The API looks great to me and I’m happy to see such package existing! 
The (from...)
syntax is a clever usage of postfix operators 
I have a few ideas and a few potential feature requests. But that can be discussed separately. This is already a huge amount of work for the first release! The Data.List
API is huge and just walking through the entire API and extracting functions that work for infinite lists is a great amount of deal 
I personally worry sometimes about functions that can work with infinite lists because they can accidentally hang. For example, the library provides the following function:
find :: (a -> Bool) -> Infinite a -> a
Which is semantically correct, but practically someone accidentally can write the following code which can hang:
ghci> import Data.Time.Clock.POSIX
ghci> now <- getPOSIXTime
ghci> find (> now + 1) (now...) -- or something in this spirit
which is wrong for other reasons, but still, would be nice to avoid introducing new footguns.

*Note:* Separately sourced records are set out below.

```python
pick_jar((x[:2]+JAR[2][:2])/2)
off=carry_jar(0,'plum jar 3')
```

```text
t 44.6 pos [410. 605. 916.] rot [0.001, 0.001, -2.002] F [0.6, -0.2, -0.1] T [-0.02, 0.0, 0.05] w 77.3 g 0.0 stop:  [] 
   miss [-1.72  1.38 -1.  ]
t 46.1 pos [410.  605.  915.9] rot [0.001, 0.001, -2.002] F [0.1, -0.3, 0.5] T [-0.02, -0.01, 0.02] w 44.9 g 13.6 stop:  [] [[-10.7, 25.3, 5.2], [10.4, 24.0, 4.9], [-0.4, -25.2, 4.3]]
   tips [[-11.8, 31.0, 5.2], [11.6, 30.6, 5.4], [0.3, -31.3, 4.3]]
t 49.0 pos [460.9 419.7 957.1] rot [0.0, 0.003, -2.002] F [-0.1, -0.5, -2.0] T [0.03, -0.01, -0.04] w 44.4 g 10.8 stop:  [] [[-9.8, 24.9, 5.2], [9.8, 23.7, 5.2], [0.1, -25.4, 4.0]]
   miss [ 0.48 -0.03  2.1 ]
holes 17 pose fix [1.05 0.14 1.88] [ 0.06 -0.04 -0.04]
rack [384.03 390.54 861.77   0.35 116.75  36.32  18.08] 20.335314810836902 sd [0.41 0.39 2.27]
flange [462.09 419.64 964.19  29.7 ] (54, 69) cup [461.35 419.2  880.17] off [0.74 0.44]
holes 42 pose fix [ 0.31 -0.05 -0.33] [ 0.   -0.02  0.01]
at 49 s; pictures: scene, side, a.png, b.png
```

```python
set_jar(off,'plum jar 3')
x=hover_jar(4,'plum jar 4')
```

I’m thinking about having a functions that accept a limit: how many entries do you look at before stopping? But for now, a warning in the documentation should be enough 
As for the original code like this:
head $ filter (`notElem` hashes) $ map showt [0::Int ..]
Sorry, this is just bonkers code to me and simply suboptimal. If someone passes [0::Int ..]
as hashes
, this function hangs. Because I’m afraid of dealing with infinite lists, I would simply write this code differently.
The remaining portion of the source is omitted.